Le second point qui est essentiel est celui de l’architecture de ce FPE. L’union des gauches du 20ème siècle a vécu, l’heure est au mouvementisme. Les temps ont changé, mais demain tout ira mieux tu verras. En effet, des expériences municipalistes comme Barcelone en Comú nous viennent des exemples édifiants d’architectures de mouvements qui favorisent la Confluence. La stratégie municipaliste qui bouillonne dans l’Hexagone à l’aube des municipales ne doit pas être qu’un simple hochet pour placer des pions mais doit servir de point de départ à la reconquête du pouvoir que la société appelle de ses vœux. Pour que cela se fasse il est essentiel que la coordination du FPE soit assurée par des citoyens tirés au sort ou élus et pas seulement par des représentants de partis et de la société civile.

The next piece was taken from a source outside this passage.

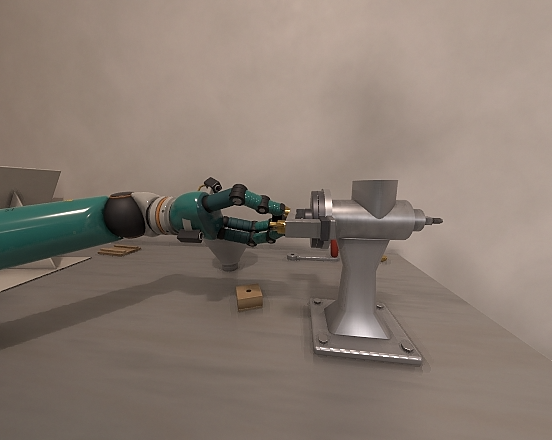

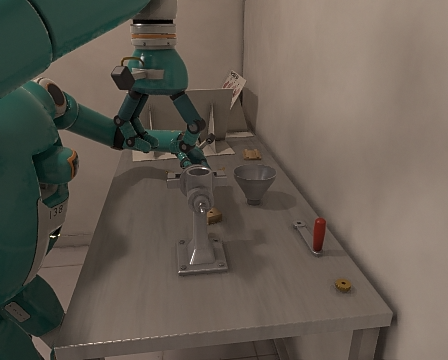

Une fois cette étape franchie un FPE aura un nouvel obstacle à surmonter, la rédaction d’un programme commun ambitieux. Là encore les expériences récentes démontrent toute la faisabilité d’un comité de programme composé de citoyens tiré au sort et des représentants des parties prenantes. Un tel programme devra évidemment passer par une phase d’amendements en ligne dans laquelle le plus grand nombre pourra fournir des remarques et améliorations et être validé par un vote des citoyens et citoyennes.

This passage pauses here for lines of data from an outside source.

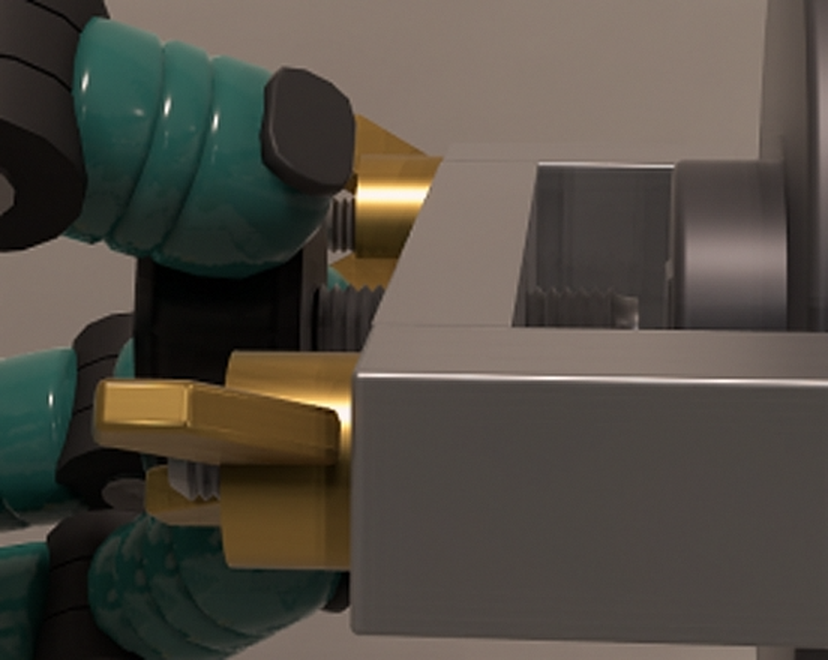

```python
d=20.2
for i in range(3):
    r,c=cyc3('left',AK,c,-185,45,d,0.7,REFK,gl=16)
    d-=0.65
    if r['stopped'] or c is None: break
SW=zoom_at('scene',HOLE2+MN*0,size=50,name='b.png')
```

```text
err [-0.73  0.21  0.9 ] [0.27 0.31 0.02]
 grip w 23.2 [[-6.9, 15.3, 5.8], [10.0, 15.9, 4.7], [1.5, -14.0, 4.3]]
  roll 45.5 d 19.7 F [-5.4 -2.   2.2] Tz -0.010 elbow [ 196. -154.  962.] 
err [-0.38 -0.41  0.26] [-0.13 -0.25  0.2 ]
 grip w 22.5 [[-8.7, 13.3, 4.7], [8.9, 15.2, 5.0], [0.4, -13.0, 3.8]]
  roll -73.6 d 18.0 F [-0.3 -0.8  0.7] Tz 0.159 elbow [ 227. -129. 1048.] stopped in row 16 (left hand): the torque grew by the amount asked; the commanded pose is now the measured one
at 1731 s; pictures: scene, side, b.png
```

Enfin, et seulement une fois tous ces préalables remplis, viendra le choix de l’incarnation du Front populaire écologiste. Le FPE sera bien inspiré de se pencher sur la méthode retenue à Toulouse par l’Archipel citoyen mêlant primaire élective, primaire tirée au sort et primaire par recommandation. En combinant tous ces aspects le Front populaire écologiste se donnera les moyens d’inclure des militants et militantes ayant fait leurs preuves dans les mouvements récents (Comité justice pour Adama, Gilets jaunes, Mouvement climat etc..). Cette inclusivité résolue du début à la fin de la méthode est la seule manière de faire tenir ensemble des intérêts politiques si divers. C’est aussi la seule méthode pour répondre simultanément aux menaces de fins de mois et aux menaces de fin du monde.

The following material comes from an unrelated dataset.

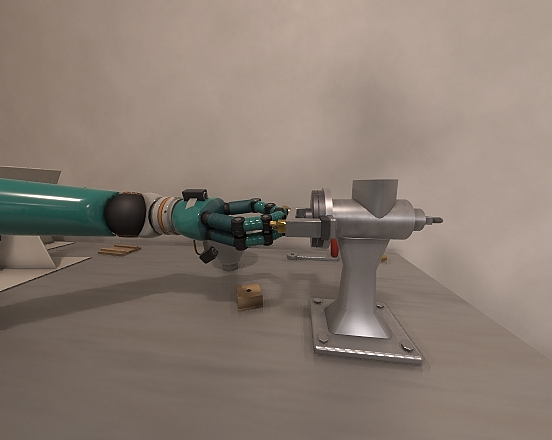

Concluons sur un dernier point. Les fronts populaires des années 30 étaient une réponse à la chute de l’Allemagne entre les mains du régime Nazi. Si le Front Populaire français a été pourvoyeur de bien des espoirs, le Frente popular espagnol lui n’a hélas pas été capable de juguler la montée du fascisme. Cet échec est au moins partiellement à mettre sur les épaules du Front Populaire français qui n’a pas été capable de soutenir son homonyme par delà les Pyrénées. Cet échec est à garder en tête car son ombre plane sur toute tentative de se confronter au capitalisme dans l’Europe du 21ème siècle. Un Front populaire écologiste qui se contenterait de bâtir un mouvement au niveau national sans être capable de susciter des manifestations de grande ampleur dans tous les pays voisins a toutes les chances de se transformer en désastre. Fort heureusement le mouvement des grèves pour le climat offre un signal fort que notre lutte peut transcender les frontières. Un souci intrinsèque de transnationalisme sera le plus sûr moyen de coincer l’establishment politique entre le marteau et l’enclume. Soyons stratégiques, la victoire sera nôtre.